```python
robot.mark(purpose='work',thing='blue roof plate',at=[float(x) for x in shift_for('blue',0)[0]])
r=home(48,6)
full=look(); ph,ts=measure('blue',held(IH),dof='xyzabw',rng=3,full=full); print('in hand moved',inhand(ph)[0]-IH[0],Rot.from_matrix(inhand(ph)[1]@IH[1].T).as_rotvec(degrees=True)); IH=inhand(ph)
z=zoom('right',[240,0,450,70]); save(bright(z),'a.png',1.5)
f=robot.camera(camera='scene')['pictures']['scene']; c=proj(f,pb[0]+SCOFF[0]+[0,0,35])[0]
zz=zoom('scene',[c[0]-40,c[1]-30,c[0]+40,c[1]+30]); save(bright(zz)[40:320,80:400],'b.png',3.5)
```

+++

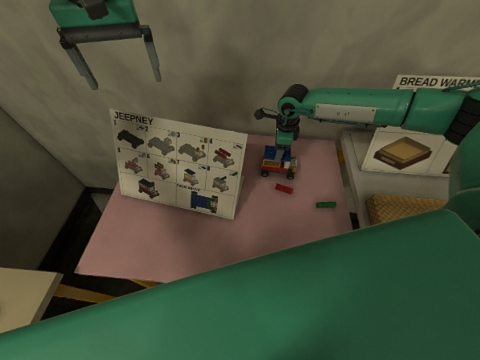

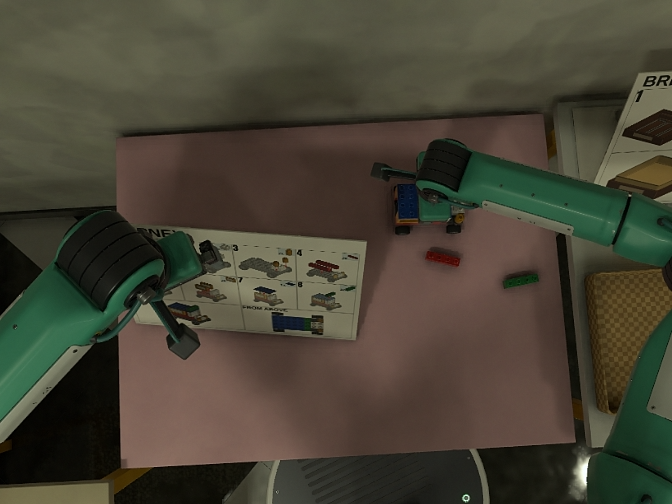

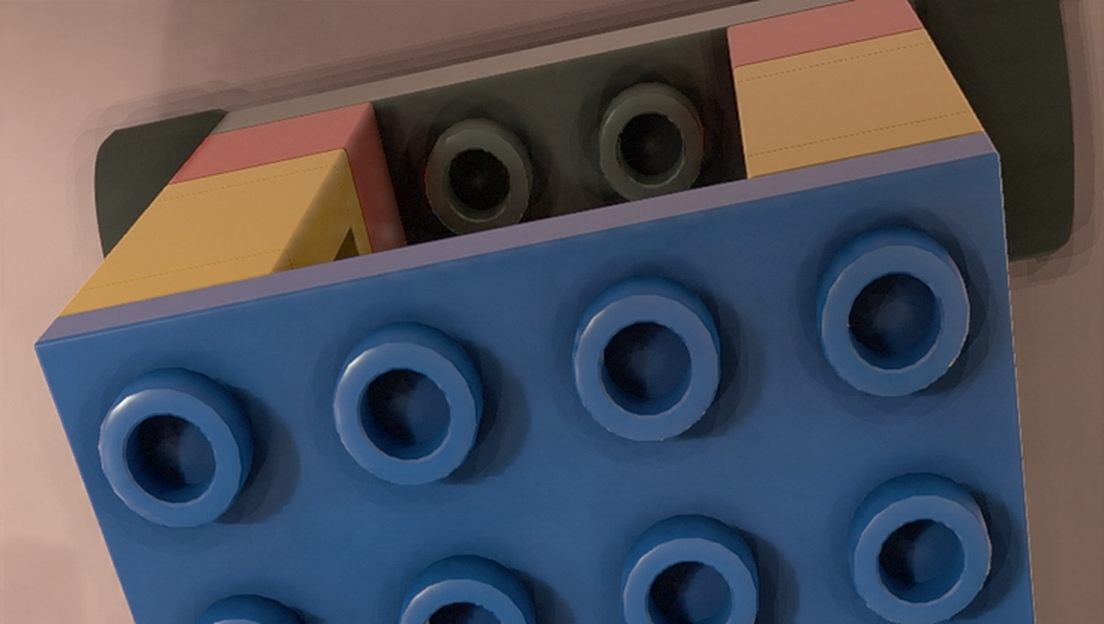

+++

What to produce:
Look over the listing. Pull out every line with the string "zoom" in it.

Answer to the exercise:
z=zoom('right',[240,0,450,70]); save(bright(z),'a.png',1.5)
zz=zoom('scene',[c[0]-40,c[1]-30,c[0]+40,c[1]+30]); save(bright(zz)[40:320,80:400],'b.png',3.5)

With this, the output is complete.